Passam-se os tempos e vão-se os cadernos de caligrafia, junto com o orgulho de tê-la formosa. Em contraste, até hoje os chineses não concebem um intelectual que seja deselegante na aparência dos seus escritos. Mas, desde o século XIX, a máquina de escrever rondava, bem como a invenção de um método para usar todos os dedos e não olhar o teclado. No Brasil, milhares de pessoas – incluindo este autor – batucaram nas máquinas das Escolas Remington, em busca de mais velocidade e menos erros (estes últimos, de correção penosa).
Mas eis que somos tomados de assalto pelos computadores e seus teclados. O que era assunto de secretárias entra na agenda do presidente da República e, também, do favelado que comprou um computador à prestação. Aflora o dilema: “catar milho” ou aprender metodicamente a usar os 10 dedos?
Havia preconceitos. Na década de 1980, vi um alto funcionário público argelino recusar-se a sentar-se à mesa do computador, durante um curso em que se simulavam custos de escolas profissionais.
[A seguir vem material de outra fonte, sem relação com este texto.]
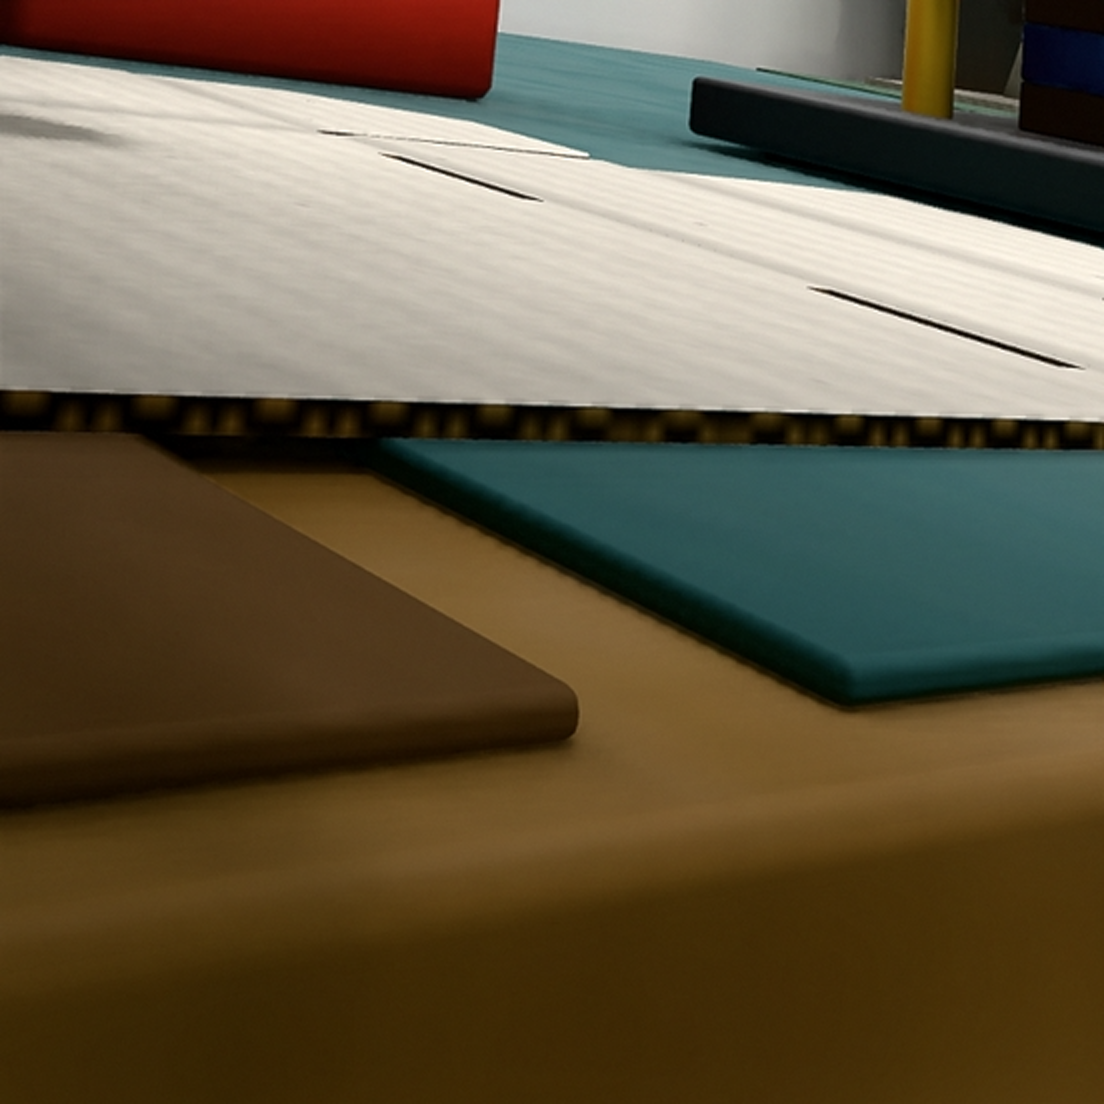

Quando minha filha tinha 11 anos, ofereci a ela um generoso prêmio financeiro, com a condição de usar os 10 dedos para digitar os arquivos de um livro. Após essa tarefa, tornou-se rapidíssima no teclado. Hoje, o aprendizado é facilitado por centenas de softwares de digitação, alguns gratuitos. Treinei por algumas horas com um deles e observei progressos bem consideráveis.
Inicialmente, passar da “catação de milho” para os 10 dedos sem olhar o teclado traz perda de velocidade. Difícil precisar, mas, após 10 a 30 horas, a velocidade aumenta, sem que façamos qualquer esforço deliberado. Cresce no piloto automático. Em contraste, quem “cata milho” avança bem mais lentamente, se é que avança. Já foi medido, o melhor “catador de milho” não atinge a velocidade de um medíocre datilógrafo de 10 dedos.
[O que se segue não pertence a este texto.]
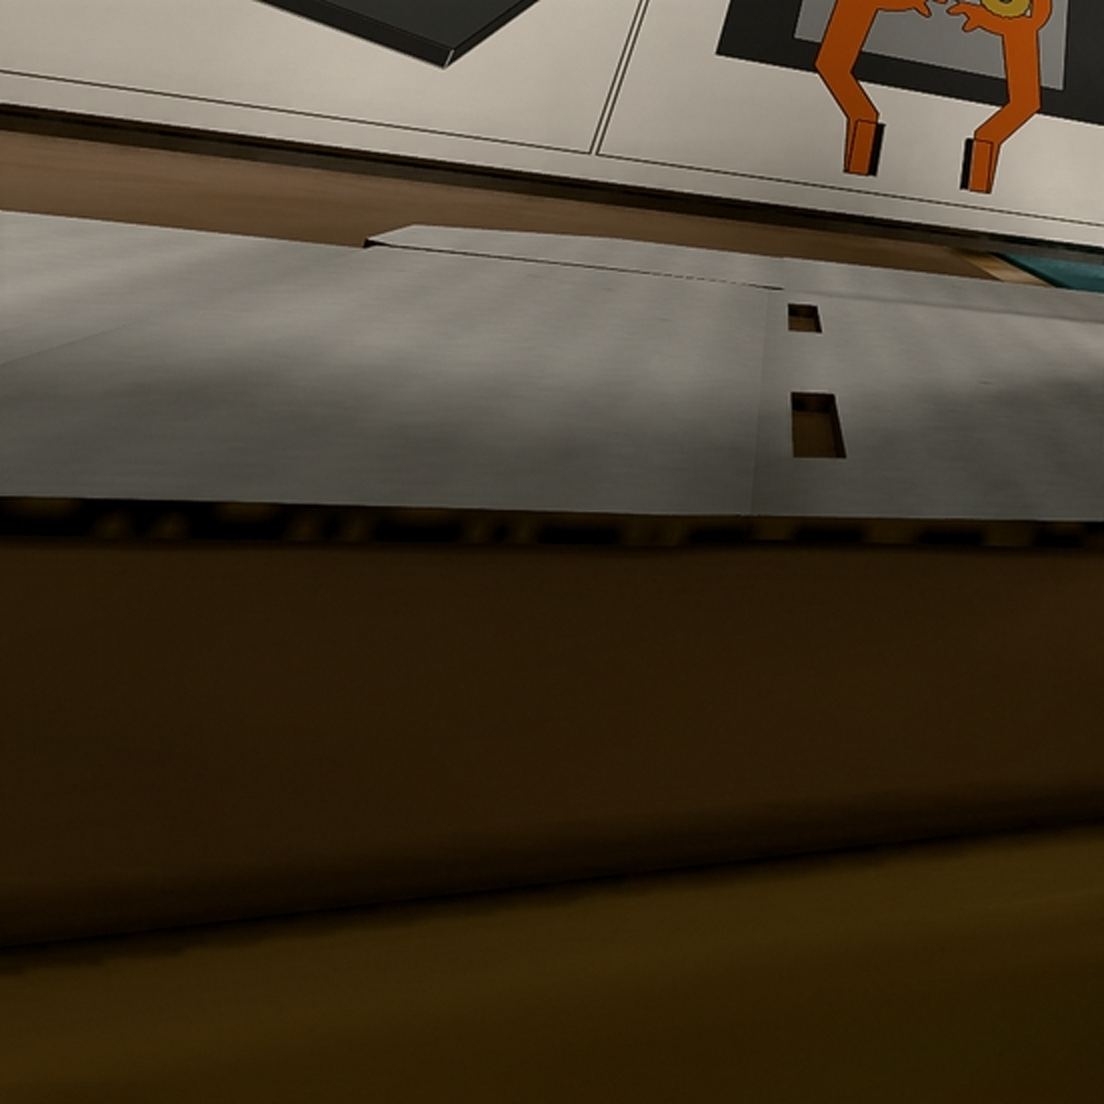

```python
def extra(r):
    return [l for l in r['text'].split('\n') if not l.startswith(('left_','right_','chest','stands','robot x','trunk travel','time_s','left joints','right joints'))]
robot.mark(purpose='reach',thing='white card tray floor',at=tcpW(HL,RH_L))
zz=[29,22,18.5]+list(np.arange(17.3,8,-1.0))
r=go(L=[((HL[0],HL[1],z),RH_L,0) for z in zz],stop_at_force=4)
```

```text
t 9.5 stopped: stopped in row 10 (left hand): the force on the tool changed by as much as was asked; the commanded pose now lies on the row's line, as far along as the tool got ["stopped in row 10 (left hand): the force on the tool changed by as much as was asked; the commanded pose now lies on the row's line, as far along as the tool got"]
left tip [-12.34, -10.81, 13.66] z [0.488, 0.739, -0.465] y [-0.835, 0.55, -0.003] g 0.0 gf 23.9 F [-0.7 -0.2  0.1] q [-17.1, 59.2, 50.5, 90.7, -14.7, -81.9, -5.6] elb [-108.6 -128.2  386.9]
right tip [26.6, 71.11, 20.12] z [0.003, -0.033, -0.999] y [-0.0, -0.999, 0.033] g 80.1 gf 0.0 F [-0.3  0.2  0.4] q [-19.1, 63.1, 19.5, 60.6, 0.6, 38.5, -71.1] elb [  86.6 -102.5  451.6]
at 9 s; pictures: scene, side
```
Para quem gosta de teorias, falemos de uma memória muscular.
Há vantagens óbvias em dominar o método certo. Em primeiro lugar, escrevemos mais rápido (mais de 30 palavras por minuto, em contraste com 20, para os “catadores” usuais). Se o teclado dispensa a visão, olhamos a tela, vendo os resultados e corrigindo rapidamente os erros. Sobretudo, pensamos mais no que redigimos. Segundo a revista digital MIT Technological Review (15/8/11), “nosso cérebro fica livre para pensar nas ideias, sem ter de desperdiçar recursos mentais... Podemos escrever na velocidade do nosso pensamento”.
Valem o esforço e a frustração inicial de ver a velocidade cair para a metade ou um terço da que se conseguia “catando milho”? Impossível quantificar a perda de produtividade dos “catadores de milho”, mas deve ser escandalosamente alta. Quem escreve muito terá grandes vantagens no investimento.